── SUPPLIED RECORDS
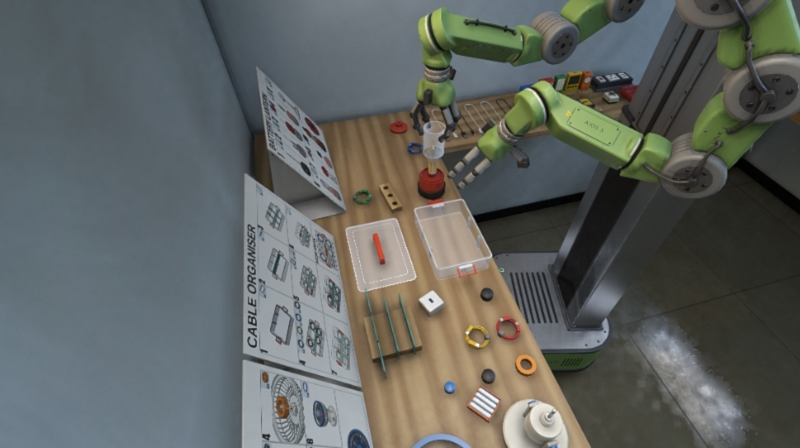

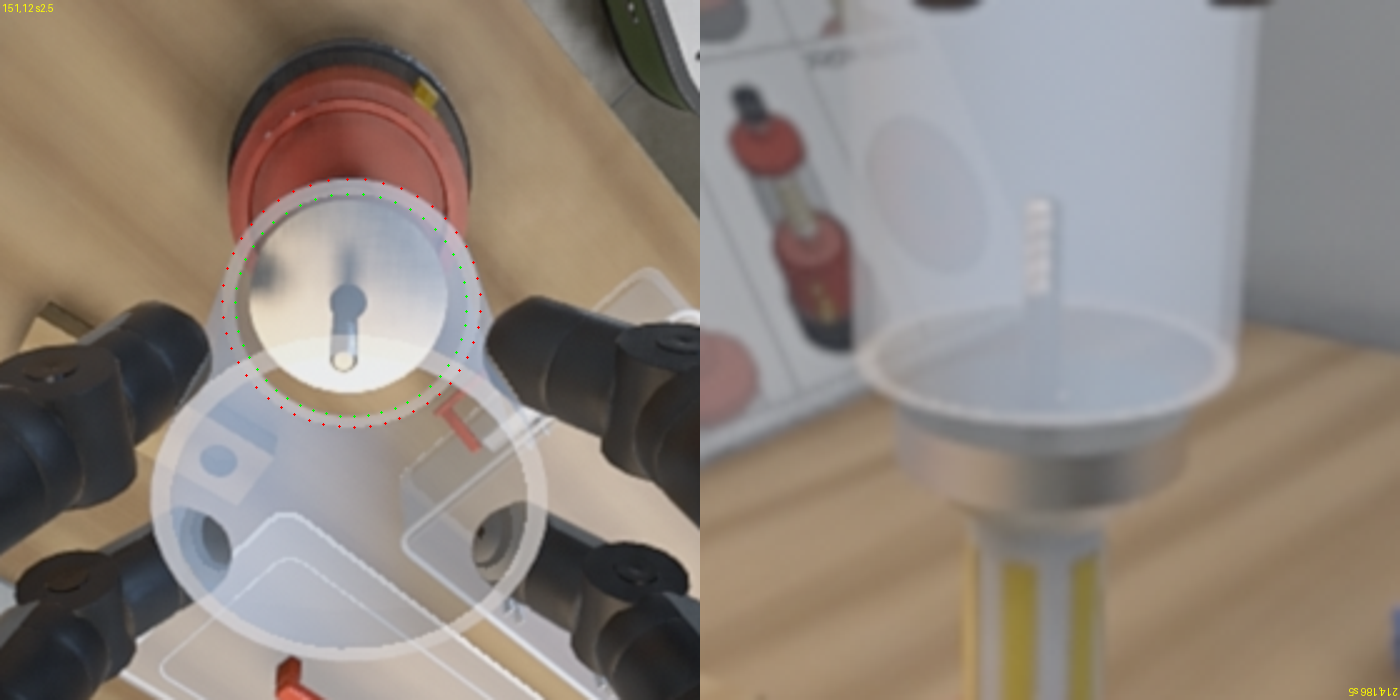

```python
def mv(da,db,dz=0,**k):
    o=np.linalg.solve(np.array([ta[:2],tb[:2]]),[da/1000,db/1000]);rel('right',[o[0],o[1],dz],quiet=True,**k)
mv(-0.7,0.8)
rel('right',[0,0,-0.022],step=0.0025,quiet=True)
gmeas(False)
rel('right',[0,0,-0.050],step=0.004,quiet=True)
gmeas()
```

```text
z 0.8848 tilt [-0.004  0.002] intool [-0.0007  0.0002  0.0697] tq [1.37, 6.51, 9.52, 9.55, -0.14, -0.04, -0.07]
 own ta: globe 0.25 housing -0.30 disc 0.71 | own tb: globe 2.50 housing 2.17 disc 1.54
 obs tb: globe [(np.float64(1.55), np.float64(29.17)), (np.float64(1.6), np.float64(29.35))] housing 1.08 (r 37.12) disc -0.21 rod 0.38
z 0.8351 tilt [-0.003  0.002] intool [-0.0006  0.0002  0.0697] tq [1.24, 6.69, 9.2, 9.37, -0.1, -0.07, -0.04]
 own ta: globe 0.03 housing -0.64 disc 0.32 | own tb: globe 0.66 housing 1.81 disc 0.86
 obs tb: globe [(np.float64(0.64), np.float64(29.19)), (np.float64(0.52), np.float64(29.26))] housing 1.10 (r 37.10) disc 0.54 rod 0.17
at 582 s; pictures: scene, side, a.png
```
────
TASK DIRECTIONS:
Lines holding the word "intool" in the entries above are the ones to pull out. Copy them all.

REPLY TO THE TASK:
z 0.8848 tilt [-0.004  0.002] intool [-0.0007  0.0002  0.0697] tq [1.37, 6.51, 9.52, 9.55, -0.14, -0.04, -0.07]
z 0.8351 tilt [-0.003  0.002] intool [-0.0006  0.0002  0.0697] tq [1.24, 6.69, 9.2, 9.37, -0.1, -0.07, -0.04]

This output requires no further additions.